Finora, e per ora, barche e barconi arrivano necessariamente, inquinando, fin
sulla riva. La soluzione prevista limiterebbe e disciplinerebbe il traffico,
tenendo lontani i motori dalla riva. Ma, per lo stallo causato
dall’ingorgo dei pretendenti alla gestione, anche questa soluzione
semplice quanto necessaria resta bloccata.
L’Area Marina Protetta di
Scario è soltanto il tratto finale di un percorso che parte da Agropoli
e si estende verso sud per oltre
L’Area Marina Protetta non
è quindi un contentino o un escamotage, un diversivo o una cornice per
poter organizzare convegni più o meno salottieri sui temi dello sviluppo
ambientale sostenibile e dell’ecologia: ma una estensione e un
ampliamento coerente di una visione ordinata, di un insieme di regole che nulla
trascura o esclude dalla propria visione, dal proprio ambito di intervento e
azione. Questo laddove si intenda agire con coerenza, rigore e serietà.
Altrimenti…
L’Area Marina Protetta, va
anche specificato, è strumento che apre più fronti e muove in
diverse direzioni. Innanzitutto non può non coinvolgere chi vive e opera
nel territorio candidato a farne parte. E allora la prima domanda da porsi
è: quale è, come si è nel tempo e nei fatti evoluto il
rapporto tra l’ambiente marino e gli abitanti del luogo? Il popolo di
Maratea (e quello della Basilicata) è soggetto titolare di una grande
esperienza di navigazione, pesca, traffici e commerci via mare, o ha invece una
cultura e una storia a dominanza agricolo-pastorale? C’è un
orientamento e una pratica di interesse e integrazione reciproci, o di una
sostanziale distanza e indifferenza? Esiste diffusa una reale conoscenza e
cultura del mare, delle sue risorse e fenomeni, trasmesse dalle vecchie alle
nuove generazioni? Il mare è visto come fattore di novità,
avventura, scoperte e incontri e commerci, oppure…
Ci sono alcuni piccoli ma
significativi fatti che la dicono al proposito lunga. Ad esempio: perché
chi in Maratea intende conseguire la qualifica professionale di bagnino
è costretto per ottenerla a frequentare un apposito corso presso la
piscina comunale di Rivello, i cui abitanti non vedono il mare neanche se
tirano il collo? Non si tratta di un bel paradosso? E come è possibile
che la sede del gruppo che a Maratea si occupa di immersioni ed esplorazioni
subacquee non abbia sede in una delle numerose frazioni disseminate lungo la
costa, bensì in quella di Massa, ubicata a
Le basi del successo
dell’istituzione di un’Area Marina Protetta poggiano su fattori
quali coinvolgimento, conoscenza, rispetto per il mare che è necessario
vivano innanzitutto tra gli abitanti del territorio candidato. In loro carenza
o assenza non si può fare molta strada, si lascerà invece spazio
a approcci, metodi e pratiche che considerano il mare come risorsa economica da
sfruttare a fini di piacere e profitto privato, non a una risorsa che si
colloca per eccellenza nella sfera del bene pubblico. Il che, abbiamo visto,
porta a risultati che abbiamo tutti sotto gli occhi.

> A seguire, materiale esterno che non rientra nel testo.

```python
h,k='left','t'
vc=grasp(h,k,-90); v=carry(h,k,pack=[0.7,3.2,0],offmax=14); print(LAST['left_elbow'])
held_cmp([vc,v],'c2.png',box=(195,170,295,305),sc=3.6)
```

Vale la pena di segnalare che alle
liguri Cinque Terre, dal 2004 sono in funzione, come strumento operativo al
servizio della tutela ambientale, due battelli ecologici che provvedono alla
quotidiana pulizia e al monitoraggio costante dell’inquinamento marino
costiero.
Dovrà poi essere chiaro che,
una volta definite e istituite le zone A, B e C dell’Area Marina
Protetta, nella prima non dovranno ancorarsi per sostare le imbarcazioni da
diporto, e neppure in quelle zone sui cui fondali cresce la posidonia.
Acquafredda, è una di quelle,
tanto da essere stata definita dalla Unione europea SIC, ovvero Sito di
Interesse Comunitario. Ed è il caso di ricordare che norme e regolamenti
vietano alle imbarcazioni più lunghe di
Legambiente, con il suo responsabile
mare Sebastiano Venneri, ha licenziato al proposito un comunicato che suona
piuttosto ottimista: “E’ stato siglato un accordo storico che
costituisce una vera rivoluzione nella filosofia delle Aree Marine Protette, e
che aprirà al popolo degli yacht, piccoli e grandi, le calette
più suggestive delle coste italiane, oggi off limits.” Speriamo
sia realmente così, nel senso della piena e totale compatibilità
tra esigenze ambientali e quelle di fruizione dei diportisti: e non piuttosto
come è recentemente accaduto in altri settori, là dove la
“rivoluzione verde” è consistita nella corsa ad accaparrarsi
certificazioni e bollini blu spesso risultati, a una più attenta
verifica, del tutto fasulli. Sapete, il nostro è un Paese così
ribaldo e truffaldino che nel casertano si è recentemente scoperto un
fiorente mercato di certificati antimafia, per aziende e imprese tutto
fuorché oneste e corrette, ottenibili in cambio di un salato prezzo. Ma
Legambiente è una organizzazione seria, e noi abbiamo fiducia.
Post Scriptum. Ho citato le liguri Cinque Terre come esemplari nella tenuta
in piena efficienza delle bellezze del territorio e di una loro
fruibilità accorta. Ma non c’è bisogno di andare
così lontano. Anche restando al Sud, non mancano modelli di gestione con
i quali è stimolante confrontarsi. Ad esempio Pollica, nel Cilento.
Duemila cinquecento abitanti, centro storico sopra la collina e due frazioni
(Pioppi e Acciaroli) sul mare. Pluripremiata con Bandiera Blu e 5 Vele di
Legambiente, basta accedere al sito su Internet del Comune per vedersi
sciorinare un insieme organico di informazioni (storia, cultura, arte,
geografia, politiche dei servizi, collegamenti e opportunità) da fare
invidia, o costituire modello, per qualsiasi luogo di analoga bellezza
paesaggistica. Una delle curiose chicche è la notizia che Ernest
Hemingway, a conferma del fascino irresistibile di quel territorio, ha
soggiornato a Pollica e Acciaroli lungo l’estate del 1952. Ma è la
cura, l’impegno, l’attenzione, la vera e propria cultura
dell’accoglienza e dell’ospitalità a trasparire da ognuna
delle numerose schede informative e illustrative di cui è ricco il sito.
Bisognerebbe che gli amministratori di Maratea, e di altri Comuni con
caratteristiche simili, accettassero di andarci in visita, o invitare quegli
amministratori per un confronto diretto utile per tutti. Bisognerebbe anzi
creare una apposita rete, un club delle eccellenze, una associazione che
funzioni e si presti come scuola e laboratorio. Perché il Sud,
beninteso, non è solo apatia, indifferenza, devastazione e rovina. In
diversi suoi luoghi operano e agiscono con successo energie positive.
Valorizzarli, diffonderne l’esperienza, raccontarli come conferma che
anche al Sud si può, è uno dei compiti urgenti da assumere.